I would like to get out of using MBED and move into a IDE on my machine instead. I am using a NUCLEO F401RE and would like to use the ST-LINK as a programmer to program a different device, can I please be suggested an IDE? I have heard that Eclipse and Keil are possible IDEs that I could use, but I am not sure which one to go for. I have always used atmels environment and worked with AVR stuff, and ST feels like a whole new ocean to me, please help me find my way around so I can start programming some microcontrollers.

thank you for your time.

Question relating to:

Affordable and flexible platform to ease prototyping using a STM32F401RET6 microcontroller.

Do you want to use ST's HAL or still use MBED HAL? If the latter, you can export to a variety of toolchains from the online IDE, and then work locally.

posted by Jan Jongboom 16 Aug 2016

3 Answers

7 years, 8 months ago.

Here's a really good online course to STM32 CubeMX and HAL libraries, I highly recommend it to get familiar with the many of the features available.
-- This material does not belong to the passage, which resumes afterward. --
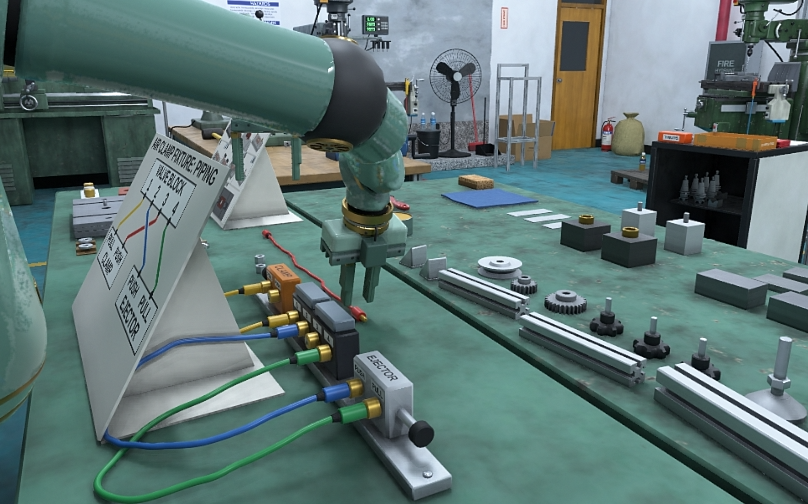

In the course examples the following IDE's are used: IAR, Keil, Atollic and System Workbench. I used System Workbench myself.

http://www.st.com/content/st_com/en/about/events/events.html/stm32cube-basics-online-course-with-hands-on-exercises-a.html

Accepted Answer
7 years, 8 months ago.

You could use STM32CubeMX and System Workbench for STM32. They work really well for me.
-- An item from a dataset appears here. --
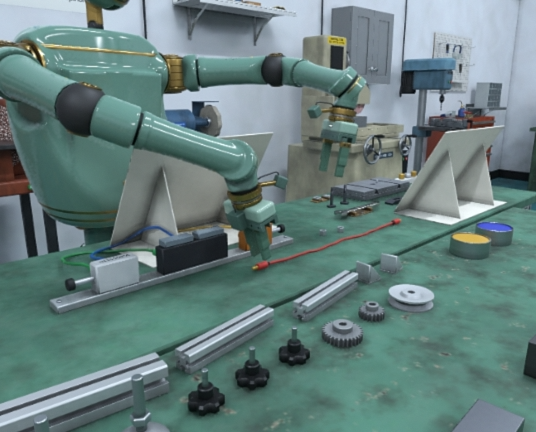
system workbench, is it free? I know stmcube helps generate code for you depending on what you confugure. but I tried installing eclipse now, still havent gotten it to work, can you point me in the direction of a tutorial for system workbench? thanks

posted by ovi rahman 14 Aug 2016

Yes it is free.

Here is part 1 of a 2 part tutorial by Adam Bemski on YouTube https://www.youtube.com/watch?v=4Owyk7T8FzY

from here you can find other tutorials, some a little more advanced.

posted by Brian Bradley 15 Aug 2016
7 years, 8 months ago.

You can integrate GCC with emblocks, System Workbench, or a custom install of gcc. If you want to use mbed with an offline-compiler you can follow the instructions for gcc4mbed which integrates gcc with the mbed libs in an easy-to-use command-line interface.